The year 2020 should have been marked by a further reduction in extreme poverty. But the Covid-19 pandemic has turned everything upside down: between 88 and 115 million additional people will only live on $ 1.90 a day, according to a World Bank report published Wednesday, October 7.
“Poverty reduction suffered its worst setback in decades, after nearly a quarter of a century of steadily declining extreme poverty around the world.”, summarizes the World Bank in this report.
The number of people living in extreme poverty is expected to continue to increase to 150 million by 2021. Eight out of ten new poor will be in middle-income countries.
“The new poor are more urban, better educated and less likely to work in agriculture than those who lived in extreme poverty before Covid-19”, also underline the authors of the report, published ahead of the autumn meetings of the World Bank and the International Monetary Fund. They work more in the service sectors, construction or industry, they add.
Almost 10% of the world’s population
Extreme poverty, the threshold of which is set at less than $ 1.90 per day, is expected to affect between 9.1% and 9.4% of the world’s population in 2020. This is ” a flashback “, deplores the Washington institution, specifying that in 2017, the rate rose to 9.2%. Without the global shock caused by the health crisis, this figure should have fallen to 7.9% this year.
The report shows that a large part of “New poor” will be concentrated in countries that already had high poverty rates. Sub-Saharan Africa is “A region which should now be home to around a third of the people newly impoverished by the Covid-19”, he continues.
While city dwellers are increasingly affected, the poor remain mostly rural, young and undereducated:
“Four in five people living below the international poverty line reside in rural areas, although the rural population is only 48%. “
In 2018, half of the poor were children under the age of 15, although only a quarter of the world’s population. Women were over-represented.
The effects of the climate crisis and conflicts
If the pandemic is largely responsible for the sudden reversal of the trend, progress in poverty reduction had already stalled before the current recession, however, explain the authors, including economist Samuel Freije-Rodriguez and sociologist Michael Woolcock.

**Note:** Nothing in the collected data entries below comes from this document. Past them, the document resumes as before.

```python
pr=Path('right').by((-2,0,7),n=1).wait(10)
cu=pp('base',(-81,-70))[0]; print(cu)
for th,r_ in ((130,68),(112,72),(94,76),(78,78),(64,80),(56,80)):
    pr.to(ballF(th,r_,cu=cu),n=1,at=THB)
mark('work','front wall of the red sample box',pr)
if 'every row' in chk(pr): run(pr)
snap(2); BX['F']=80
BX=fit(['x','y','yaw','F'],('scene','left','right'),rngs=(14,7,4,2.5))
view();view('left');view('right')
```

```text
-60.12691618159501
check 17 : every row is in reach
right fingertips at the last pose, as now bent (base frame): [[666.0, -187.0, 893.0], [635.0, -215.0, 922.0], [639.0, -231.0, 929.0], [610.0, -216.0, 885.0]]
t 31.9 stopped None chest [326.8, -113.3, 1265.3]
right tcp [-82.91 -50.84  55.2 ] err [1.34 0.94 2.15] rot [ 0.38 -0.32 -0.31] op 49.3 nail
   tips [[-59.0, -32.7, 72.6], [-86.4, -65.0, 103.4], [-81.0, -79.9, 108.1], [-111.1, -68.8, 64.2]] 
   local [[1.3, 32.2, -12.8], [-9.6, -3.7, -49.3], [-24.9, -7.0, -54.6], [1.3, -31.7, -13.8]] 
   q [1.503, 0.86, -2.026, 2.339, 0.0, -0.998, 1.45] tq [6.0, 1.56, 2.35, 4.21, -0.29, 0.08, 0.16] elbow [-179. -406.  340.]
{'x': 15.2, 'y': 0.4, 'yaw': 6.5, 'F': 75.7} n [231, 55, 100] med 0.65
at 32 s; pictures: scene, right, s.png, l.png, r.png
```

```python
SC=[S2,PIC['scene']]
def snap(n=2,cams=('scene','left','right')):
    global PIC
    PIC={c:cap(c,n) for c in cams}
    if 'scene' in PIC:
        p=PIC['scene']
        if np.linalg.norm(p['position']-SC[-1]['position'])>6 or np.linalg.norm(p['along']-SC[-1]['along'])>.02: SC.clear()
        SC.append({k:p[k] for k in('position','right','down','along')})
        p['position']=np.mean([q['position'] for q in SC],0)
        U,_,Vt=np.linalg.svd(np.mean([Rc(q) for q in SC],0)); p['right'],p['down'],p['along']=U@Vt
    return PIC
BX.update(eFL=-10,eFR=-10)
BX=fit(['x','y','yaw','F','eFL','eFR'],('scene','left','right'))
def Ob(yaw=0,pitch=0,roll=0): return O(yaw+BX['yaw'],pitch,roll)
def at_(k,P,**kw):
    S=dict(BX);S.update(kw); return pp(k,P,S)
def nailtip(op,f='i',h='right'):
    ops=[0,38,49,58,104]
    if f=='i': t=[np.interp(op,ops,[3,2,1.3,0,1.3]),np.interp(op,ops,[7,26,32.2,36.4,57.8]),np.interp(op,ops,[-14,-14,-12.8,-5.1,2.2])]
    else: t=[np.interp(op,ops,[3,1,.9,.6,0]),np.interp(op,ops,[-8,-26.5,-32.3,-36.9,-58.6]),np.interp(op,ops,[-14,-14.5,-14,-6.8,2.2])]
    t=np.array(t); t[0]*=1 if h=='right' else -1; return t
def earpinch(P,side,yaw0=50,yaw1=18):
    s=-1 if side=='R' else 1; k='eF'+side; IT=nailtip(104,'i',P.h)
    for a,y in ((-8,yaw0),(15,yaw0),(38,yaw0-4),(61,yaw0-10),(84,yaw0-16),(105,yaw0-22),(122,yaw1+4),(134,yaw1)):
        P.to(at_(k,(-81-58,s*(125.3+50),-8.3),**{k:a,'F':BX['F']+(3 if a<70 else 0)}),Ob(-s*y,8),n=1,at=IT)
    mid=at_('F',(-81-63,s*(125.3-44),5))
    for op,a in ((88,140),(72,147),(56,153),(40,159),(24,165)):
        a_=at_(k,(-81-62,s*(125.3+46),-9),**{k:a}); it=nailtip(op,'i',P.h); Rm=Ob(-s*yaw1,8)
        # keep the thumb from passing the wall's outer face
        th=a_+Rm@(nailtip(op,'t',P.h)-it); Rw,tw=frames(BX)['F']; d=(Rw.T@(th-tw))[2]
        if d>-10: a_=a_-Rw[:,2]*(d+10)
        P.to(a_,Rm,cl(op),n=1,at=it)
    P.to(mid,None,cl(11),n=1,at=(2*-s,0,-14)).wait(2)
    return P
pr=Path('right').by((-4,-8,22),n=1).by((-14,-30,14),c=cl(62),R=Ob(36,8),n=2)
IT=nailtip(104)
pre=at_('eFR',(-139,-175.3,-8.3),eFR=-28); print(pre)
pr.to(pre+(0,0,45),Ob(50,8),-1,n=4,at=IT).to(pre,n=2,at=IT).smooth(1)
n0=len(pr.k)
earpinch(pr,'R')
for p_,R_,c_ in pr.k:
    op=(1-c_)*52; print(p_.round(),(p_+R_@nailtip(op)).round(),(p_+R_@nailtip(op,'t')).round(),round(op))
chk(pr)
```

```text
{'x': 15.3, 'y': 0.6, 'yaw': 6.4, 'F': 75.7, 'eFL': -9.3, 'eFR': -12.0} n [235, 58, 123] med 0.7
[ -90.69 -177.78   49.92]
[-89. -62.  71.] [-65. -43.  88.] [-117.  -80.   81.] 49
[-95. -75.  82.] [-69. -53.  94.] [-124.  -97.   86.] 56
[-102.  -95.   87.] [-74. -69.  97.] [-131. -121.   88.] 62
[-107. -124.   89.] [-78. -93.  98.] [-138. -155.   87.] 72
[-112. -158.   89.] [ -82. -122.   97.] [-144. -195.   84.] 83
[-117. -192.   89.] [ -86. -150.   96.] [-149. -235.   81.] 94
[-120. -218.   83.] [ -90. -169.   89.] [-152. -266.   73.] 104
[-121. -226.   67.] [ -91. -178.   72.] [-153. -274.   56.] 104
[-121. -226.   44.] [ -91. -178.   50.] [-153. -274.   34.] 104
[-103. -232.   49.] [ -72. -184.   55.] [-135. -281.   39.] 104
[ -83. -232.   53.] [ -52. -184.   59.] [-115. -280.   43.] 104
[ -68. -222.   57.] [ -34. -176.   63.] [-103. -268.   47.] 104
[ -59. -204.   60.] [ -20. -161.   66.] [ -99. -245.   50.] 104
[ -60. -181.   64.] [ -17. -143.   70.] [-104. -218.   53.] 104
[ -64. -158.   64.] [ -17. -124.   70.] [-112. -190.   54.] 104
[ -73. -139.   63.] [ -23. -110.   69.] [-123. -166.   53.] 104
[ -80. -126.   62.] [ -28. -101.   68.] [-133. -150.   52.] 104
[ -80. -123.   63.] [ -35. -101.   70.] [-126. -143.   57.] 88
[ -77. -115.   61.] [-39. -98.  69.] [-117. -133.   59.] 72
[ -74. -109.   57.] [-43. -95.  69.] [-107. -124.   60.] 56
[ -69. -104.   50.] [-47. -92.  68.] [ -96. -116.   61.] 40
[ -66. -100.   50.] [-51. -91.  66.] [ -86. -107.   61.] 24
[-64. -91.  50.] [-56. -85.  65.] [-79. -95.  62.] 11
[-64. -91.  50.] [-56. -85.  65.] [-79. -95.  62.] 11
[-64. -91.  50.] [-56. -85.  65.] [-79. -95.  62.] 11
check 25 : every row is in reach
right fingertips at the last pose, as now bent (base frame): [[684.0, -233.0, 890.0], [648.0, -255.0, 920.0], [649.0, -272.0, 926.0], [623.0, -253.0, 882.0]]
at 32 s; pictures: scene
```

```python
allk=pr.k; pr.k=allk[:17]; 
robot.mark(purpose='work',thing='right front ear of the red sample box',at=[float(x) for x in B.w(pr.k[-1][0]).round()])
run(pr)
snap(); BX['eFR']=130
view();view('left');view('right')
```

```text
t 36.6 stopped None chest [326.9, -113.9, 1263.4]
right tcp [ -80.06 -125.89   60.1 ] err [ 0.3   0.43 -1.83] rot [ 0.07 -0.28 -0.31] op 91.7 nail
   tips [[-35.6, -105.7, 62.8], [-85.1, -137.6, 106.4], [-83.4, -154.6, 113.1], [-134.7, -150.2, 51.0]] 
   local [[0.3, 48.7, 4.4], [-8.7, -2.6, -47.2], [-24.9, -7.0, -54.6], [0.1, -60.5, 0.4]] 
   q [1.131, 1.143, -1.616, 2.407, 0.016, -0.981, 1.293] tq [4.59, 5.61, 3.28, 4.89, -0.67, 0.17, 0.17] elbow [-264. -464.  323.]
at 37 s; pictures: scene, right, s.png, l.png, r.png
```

With their teams, they compiled data recorded between 2015 and 2017 which shows that 52 million people were able to lift themselves out of poverty, marking a slowdown in the reduction of poverty.
“Three converging forces are at the origin of this increase in global poverty and which threatens to extend its effects into the distant future: Covid-19, armed conflicts and climate change”, explained for his part the President of the World Bank, David Malpass in the foreword of the report.
New estimates indicate, for example, that up to 132 million people could fall into poverty by 2030, due to the multiple effects of climate.